Лучший друг моего парня 2 (СИ) - Манич Мария. Страница 5

Останавливаю суетливое движение, которым наматываю шарф, и, выгнув бровь, смотрю на Марка. Он сейчас серьёзно? Или этот человек вообще не умеет быть серьёзным?

— На мне колготки с начёсом, швыряться трусами будет проблемно.

— Как хочешь… — обиженно пожимает плечами младший Гейден.

Он положил руку на комод, стоящий поблизости, и перенёс вес с правой ноги на левую. Цепко следит за каждым моим дёрганым движением, что-то там себе отмечая и додумывая.

Шапку я так и не нашла, поэтому докручиваю шарф до самых ушей и, махнув на прощание близнецу, выбегаю на крыльцо.

Не удерживаюсь и бросаю взгляд на соседний мрачный дом. Окна нигде не горят, хотя уже почти стемнело. Зимой всегда темнеет рано, за городом без небоскребов и освещённых улиц это особенно заметно.

Чёрный «порш» на месте. Значит, Мирон там. Внутри. Дожидается брата. Возможно, и к Соколову заглянет на огонёк. Я ведь ушла.

Я давно поняла, что у Мирона Гейдена очень сильная связь с братом.

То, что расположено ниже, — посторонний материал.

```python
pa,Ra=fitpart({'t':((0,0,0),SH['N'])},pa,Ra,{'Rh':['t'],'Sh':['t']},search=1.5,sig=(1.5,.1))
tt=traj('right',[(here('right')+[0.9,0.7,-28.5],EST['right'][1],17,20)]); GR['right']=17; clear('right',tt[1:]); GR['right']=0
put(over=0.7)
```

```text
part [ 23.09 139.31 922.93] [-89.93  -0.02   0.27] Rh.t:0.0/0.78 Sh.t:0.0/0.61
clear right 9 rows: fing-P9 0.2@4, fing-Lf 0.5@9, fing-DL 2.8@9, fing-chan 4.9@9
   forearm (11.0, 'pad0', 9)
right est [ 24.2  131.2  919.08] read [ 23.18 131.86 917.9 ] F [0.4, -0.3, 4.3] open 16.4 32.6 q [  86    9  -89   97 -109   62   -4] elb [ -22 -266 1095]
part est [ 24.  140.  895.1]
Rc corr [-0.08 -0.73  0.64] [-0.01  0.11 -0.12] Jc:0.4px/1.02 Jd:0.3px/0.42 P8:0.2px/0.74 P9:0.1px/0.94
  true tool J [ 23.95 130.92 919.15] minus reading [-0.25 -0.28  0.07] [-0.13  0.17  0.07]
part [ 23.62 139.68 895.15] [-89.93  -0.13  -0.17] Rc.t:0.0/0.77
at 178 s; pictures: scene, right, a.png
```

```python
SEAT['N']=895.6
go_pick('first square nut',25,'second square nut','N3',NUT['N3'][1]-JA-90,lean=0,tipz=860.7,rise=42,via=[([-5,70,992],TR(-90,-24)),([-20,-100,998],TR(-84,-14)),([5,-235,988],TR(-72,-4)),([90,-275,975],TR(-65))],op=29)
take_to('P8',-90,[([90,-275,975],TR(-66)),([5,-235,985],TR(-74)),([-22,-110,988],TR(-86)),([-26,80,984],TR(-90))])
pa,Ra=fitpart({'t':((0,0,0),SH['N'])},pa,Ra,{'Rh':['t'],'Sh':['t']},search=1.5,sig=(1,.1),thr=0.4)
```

Возможно, для этого парня вообще нет ничего более важного в этой жизни, чем собственный близнец. Возможно, только к нему он может и умеет испытывать тёплые чувства. Но ведь я сама лично видела, как Мирон улыбался девушке на гонке. Еве. Как он ласкал её взглядом, как его голос изменился и стал мягче, когда он к ней обращался. Как он поспешил вытащить её из машины, перевернувшейся в аварии, и передал врачам.

Ева была особенная. Такой, какой мне для Гейдена никогда не стать.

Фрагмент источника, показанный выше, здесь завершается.